直到最近一次的三个月前,又一个中年人来到这里询问关于先祖的事情,这人不问水珠,又问起了什么时间阵盘,这些东西从来都没有听说过。
三人知道管勋说的这个人就是陈飞,冯旭瞳孔收缩,恨恨道:“这个兔崽子,居然什么东西都敢打量,早晚一天,道爷要扒了他的皮。”
秦振轻咳一声,又询问起对方,是否将《仰观星书》的秘密告诉了之前的几人,管勋摇摇头,表示并没有。
冯旭问道:“你为什么不对他们说起这书,却唯独告诉我们三人呢?”
“先祖的藏书大部分都被人盗走了,留下的这本著作鲜有人知,除我管家人,外人不可能知晓。我能感觉出来,你们是真的仰慕先祖,所以才告诉你们。”
钱金笑着说道:“恐怕还是冯旭回答上了你的提问吧?”
几人相视一笑。随后,冯旭询问管勋,现在能否让三人看看他的孙子管昊翀,毕竟只有真正看到孩子,才能知道到底问题出在了哪儿。
管勋没想到几人不问《仰观星书》,而是直接关心起他的孙子,内心更加坚定地认为这次应该是遇到高手,而且是善人了。
事不宜迟,三人起身,收拾一下就要陪同管勋去往他的家中。门外,蔡良正在低头看着手机,见秦振三人出来,赶忙迎了上来。
秦振笑着传音告诉蔡良,目前先不用打听消息了,等他们将手头的事情办妥后,一定会满足蔡良一个愿望的,当然,这个愿望绝对不能太离谱。
蔡良怔怔地站在门口,他明明没有看到秦振对自己说话,可是为什么声音会传到自己的耳中。

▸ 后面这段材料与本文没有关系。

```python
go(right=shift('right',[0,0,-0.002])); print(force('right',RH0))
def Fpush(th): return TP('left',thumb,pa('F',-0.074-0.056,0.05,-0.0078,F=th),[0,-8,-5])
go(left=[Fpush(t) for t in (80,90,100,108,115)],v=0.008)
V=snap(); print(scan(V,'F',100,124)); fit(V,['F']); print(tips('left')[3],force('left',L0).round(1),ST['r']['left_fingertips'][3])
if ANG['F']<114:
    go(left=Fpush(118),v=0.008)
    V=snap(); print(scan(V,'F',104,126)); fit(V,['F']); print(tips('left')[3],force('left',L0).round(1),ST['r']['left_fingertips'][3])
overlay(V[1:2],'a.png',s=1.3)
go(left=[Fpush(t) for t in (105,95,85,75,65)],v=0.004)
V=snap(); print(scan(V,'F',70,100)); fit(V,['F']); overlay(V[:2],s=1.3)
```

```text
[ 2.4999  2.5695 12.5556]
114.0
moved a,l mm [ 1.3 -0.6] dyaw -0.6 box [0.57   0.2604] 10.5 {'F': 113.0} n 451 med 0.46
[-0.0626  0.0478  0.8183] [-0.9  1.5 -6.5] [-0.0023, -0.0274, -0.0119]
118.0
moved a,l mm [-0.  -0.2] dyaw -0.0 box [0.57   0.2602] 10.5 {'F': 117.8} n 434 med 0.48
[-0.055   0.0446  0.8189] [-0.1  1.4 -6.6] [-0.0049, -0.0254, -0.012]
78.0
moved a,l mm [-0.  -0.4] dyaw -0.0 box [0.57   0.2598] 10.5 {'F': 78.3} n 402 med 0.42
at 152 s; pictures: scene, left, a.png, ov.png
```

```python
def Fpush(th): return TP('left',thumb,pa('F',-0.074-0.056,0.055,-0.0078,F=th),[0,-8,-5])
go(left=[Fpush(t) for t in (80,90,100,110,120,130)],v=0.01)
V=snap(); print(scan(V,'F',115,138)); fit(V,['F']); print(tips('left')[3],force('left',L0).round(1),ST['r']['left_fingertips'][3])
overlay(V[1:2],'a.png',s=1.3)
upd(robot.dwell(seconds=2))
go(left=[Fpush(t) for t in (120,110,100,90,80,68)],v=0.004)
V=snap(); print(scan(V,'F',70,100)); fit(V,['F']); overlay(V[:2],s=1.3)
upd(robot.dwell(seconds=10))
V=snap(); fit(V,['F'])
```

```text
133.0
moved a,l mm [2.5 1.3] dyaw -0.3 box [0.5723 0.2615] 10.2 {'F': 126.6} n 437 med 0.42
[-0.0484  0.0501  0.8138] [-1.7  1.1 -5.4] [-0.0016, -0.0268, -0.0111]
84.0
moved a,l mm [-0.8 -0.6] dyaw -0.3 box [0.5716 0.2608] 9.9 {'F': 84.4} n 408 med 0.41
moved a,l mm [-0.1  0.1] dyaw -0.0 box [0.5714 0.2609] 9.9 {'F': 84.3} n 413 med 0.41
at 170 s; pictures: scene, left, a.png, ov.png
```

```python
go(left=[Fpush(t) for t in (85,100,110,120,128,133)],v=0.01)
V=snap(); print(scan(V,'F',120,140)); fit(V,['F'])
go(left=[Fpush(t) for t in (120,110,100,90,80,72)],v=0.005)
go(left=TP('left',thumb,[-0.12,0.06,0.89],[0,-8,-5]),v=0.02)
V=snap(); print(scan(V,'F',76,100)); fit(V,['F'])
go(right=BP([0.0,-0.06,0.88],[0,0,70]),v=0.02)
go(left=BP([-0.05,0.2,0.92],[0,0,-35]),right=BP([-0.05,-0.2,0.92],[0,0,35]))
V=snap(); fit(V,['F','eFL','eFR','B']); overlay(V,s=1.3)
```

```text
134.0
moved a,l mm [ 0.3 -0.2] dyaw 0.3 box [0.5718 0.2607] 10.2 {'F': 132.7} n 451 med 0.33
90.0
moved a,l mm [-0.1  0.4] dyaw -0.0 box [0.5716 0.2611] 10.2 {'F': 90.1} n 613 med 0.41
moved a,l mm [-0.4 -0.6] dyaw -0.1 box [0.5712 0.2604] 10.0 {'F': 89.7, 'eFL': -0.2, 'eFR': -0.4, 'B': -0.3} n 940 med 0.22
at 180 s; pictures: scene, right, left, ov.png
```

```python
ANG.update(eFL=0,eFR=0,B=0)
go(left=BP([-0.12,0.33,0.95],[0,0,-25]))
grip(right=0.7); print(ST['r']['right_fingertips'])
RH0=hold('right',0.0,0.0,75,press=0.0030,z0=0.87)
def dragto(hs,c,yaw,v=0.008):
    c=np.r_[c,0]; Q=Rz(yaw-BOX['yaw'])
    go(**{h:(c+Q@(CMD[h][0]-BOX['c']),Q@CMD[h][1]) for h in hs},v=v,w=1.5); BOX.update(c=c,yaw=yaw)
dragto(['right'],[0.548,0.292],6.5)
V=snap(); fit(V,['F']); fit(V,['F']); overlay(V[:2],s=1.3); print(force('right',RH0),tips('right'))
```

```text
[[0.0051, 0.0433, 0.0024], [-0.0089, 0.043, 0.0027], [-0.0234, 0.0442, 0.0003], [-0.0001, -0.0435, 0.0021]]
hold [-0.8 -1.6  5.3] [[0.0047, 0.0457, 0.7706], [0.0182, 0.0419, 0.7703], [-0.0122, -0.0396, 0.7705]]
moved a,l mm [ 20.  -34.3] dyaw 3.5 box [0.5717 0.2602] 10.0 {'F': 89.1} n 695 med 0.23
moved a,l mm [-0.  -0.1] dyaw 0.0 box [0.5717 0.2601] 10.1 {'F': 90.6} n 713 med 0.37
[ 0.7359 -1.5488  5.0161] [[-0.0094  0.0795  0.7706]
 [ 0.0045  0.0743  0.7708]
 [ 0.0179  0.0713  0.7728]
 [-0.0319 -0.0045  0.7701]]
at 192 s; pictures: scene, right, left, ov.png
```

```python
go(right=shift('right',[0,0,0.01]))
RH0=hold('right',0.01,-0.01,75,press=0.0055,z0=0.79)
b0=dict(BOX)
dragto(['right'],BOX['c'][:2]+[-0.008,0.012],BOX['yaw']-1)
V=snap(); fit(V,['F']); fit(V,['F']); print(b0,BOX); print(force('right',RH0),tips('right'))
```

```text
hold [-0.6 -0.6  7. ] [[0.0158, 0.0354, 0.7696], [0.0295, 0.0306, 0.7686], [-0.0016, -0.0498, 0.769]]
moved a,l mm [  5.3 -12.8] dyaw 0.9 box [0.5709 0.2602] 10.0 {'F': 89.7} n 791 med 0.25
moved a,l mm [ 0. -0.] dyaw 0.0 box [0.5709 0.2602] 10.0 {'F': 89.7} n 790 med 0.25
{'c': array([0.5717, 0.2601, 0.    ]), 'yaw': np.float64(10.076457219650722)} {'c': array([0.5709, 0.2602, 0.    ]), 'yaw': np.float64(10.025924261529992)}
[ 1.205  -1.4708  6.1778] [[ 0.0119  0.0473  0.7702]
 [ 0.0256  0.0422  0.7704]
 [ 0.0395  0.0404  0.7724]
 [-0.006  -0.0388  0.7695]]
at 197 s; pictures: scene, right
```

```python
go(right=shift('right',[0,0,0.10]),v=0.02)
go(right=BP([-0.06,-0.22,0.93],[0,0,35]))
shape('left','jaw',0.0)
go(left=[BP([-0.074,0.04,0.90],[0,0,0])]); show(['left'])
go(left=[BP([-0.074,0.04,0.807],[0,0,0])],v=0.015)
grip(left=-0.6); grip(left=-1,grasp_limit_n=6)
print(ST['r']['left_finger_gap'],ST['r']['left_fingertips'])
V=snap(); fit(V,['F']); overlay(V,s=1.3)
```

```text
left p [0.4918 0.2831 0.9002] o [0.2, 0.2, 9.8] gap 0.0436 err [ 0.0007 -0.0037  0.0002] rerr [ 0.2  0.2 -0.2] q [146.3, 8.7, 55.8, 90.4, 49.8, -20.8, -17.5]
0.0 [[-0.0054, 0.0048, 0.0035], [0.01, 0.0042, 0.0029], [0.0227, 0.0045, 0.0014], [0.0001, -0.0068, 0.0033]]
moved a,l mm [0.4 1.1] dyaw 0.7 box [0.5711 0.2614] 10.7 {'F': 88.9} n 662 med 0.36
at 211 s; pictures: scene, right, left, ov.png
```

等他回过神来后,面前的四人已经走远了。
突然,一股巨大的幸福感将蔡良差点给砸晕,本来之前他见钱金是个神卜,还想问对方关于自己将来的财运如何,现在想来,这种白痴问题绝对不要问。
他记得,上次自己谈到钱的时候,钱金可是很生气的,还告诉他要慎言,现在想来,对方的一挂恐怕不是自己花钱能承受得起的。
突然,蔡良很后悔,当初为何要问钱金那样一个白痴问题,简直纯属是浪费一次宝贵的机会,这三人跟着林家老二来的,可能是泛泛之辈吗?
蔡良在后悔的同时,又羡慕起林慧振来,难怪人家高自己好几个档次,别的不说,就冲人家的交际圈,就不是自己能够相比的。
好在这次通过自己的努力,才得到了秦振三人的肯定,这天赐的宝贵机会,自己一定要想一个对自己最有利的问题来求对方。
秦振三人跟随管勋来到了他的住处,三间瓦房映入几人的视线中,可以看出,管勋的家境不是很好,房子已经有了年代感,显然已经年久失修。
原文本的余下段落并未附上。